Guerre de 1812Events and Locationsenglish

L'armistice Dearborn-Prevost

L’armistice Dearborn-Prevost

Ce court cessez-le-feu est une preuve du manque d’enthousiasme pour la guerre qui existait des deux côtés de la frontière. Une attitude ambivalente à l’égard de l’effort de guerre était courante, même au plus haut niveau des deux administrations. À Québec, le gouverneur général britannique, le général George Prevost, s’employait à des négociations complexes pour éviter le conflit. Même après l’invasion du Canada, Prevost renâclait à poursuivre autre chose qu’une stratégie défensive. Dans l’État de New York, l’engagement du commandant en chef de l’armée des États-Unis, Henry Dearborn, oscillait entre le recrutement, à contrecœur, des milices et l’inaction totale.
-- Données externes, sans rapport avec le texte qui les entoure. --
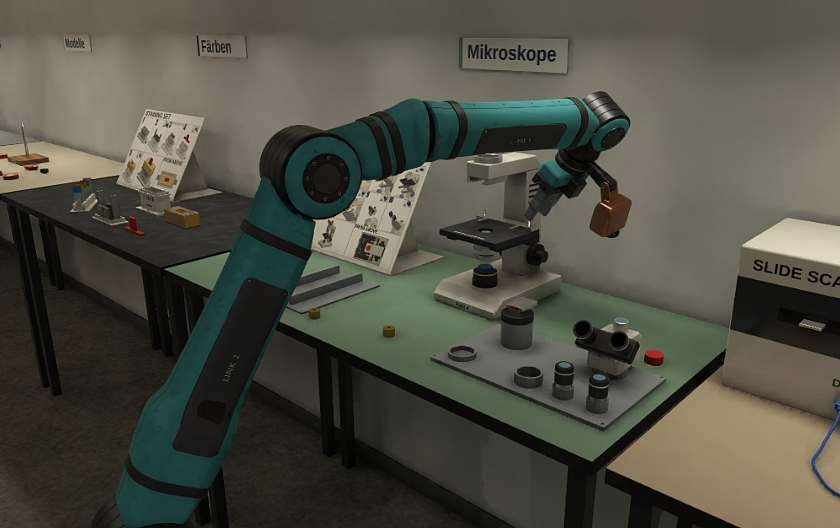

Les politiques des deux hommes irritaient souvent leurs officiers subordonnés. Heureusement pour le Canada, l’un de ses administrateurs en chef, Isaac Brock, était un général d’expérience et de talent qui avait eu la sagesse de se préparer à la guerre. Les États-Unis n’eurent pas cette chance. En août 1812, les nouvelles de la révocation des ordres en conseil par le gouvernement britannique arrivent en Amérique du Nord. Prevost envoie immédiatement le colonel Edward Baynes rencontrer Dearborn à Albany, dans l’État de New York.

Prevost était optimiste et espérait que la guerre pourrait être évitée. Même si le gouverneur général ne pouvait pas savoir que Dearborn ne tenait pas vraiment à mener l’armée américaine au combat, le président James Madison et le secrétaire de la Guerre William Eustis, eux, le savaient certainement. Un mois après la déclaration de guerre, Dearborn cherchait toujours à esquiver ses responsabilités visant l’effort de guerre. Il écrivait : " Qui commandera les opérations au Haut-Canada ? Je suis sûr que mon autorité ne s’étend pas jusqu’en ces régions éloignées. "

Après plusieurs jours de négociations entre Baynes et Dearborn, on convint d’un cessez-le-feu. Il entrerait en vigueur le 20 août et pourrait être résilié par n’importe lequel des deux signataires après un avis de quatre jours. Peut-être parce qu’il avait déjà été ministre de la Guerre, Dearborn ne consulta pas William Eustis au sujet de l’accord. Dearborn admit, cependant, que l’armistice n’était pas légitime sans l’aval du président. Quand le président Madison eut vent de l’accord, il ordonna immédiatement sa résiliation. Un traité de paix était impensable tant que la Royal Navy recrutait, de force, des marins américains.

À court terme, les Américains furent favorisés par ce cessez-le-feu. Ils avaient besoin d’un répit après la défaite de Detroit. Le cessez-le-feu leur permit de fortifier leurs positions affaiblies. Cet accord leur permit même d’accéder au lac Ontario et des renforts furent postés à proximité de l’important objectif britannique de Sackett's Harbour. Le seul inconvénient pour les Américains fut que l’émissaire britannique Edward Baynes profita de son voyage à Albany pour recueillir des renseignements.

Baynes put juger, de première main, de l’impopularité de la guerre chez les Américains du Nord-Est et du manque de préparation chez l’ennemi. Brock fut effaré quand il entendit parler du cessez-le-feu du 23 août 1812. Cet accord venait briser l’élan de ses préparatifs et menaçait son alliance avec Tecumseh. Les Premières Nations doutaient déjà de l’engagement des Britanniques envers leur cause et cette trêve aggravait leurs soupçons. Brock savait aussi que cet arrangement était trop fragile pour arrêter la guerre. Il avait aussi correctement prédit que les Américains en profiteraient pour renforcer leurs positions aux emplacements qu’il comptait attaquer. Cet armistice se termina le 8 septembre 1812. Des milliers d’hommes périront ou seront mutilés avant qu’on essaie à nouveau d’arrêter cette guerre.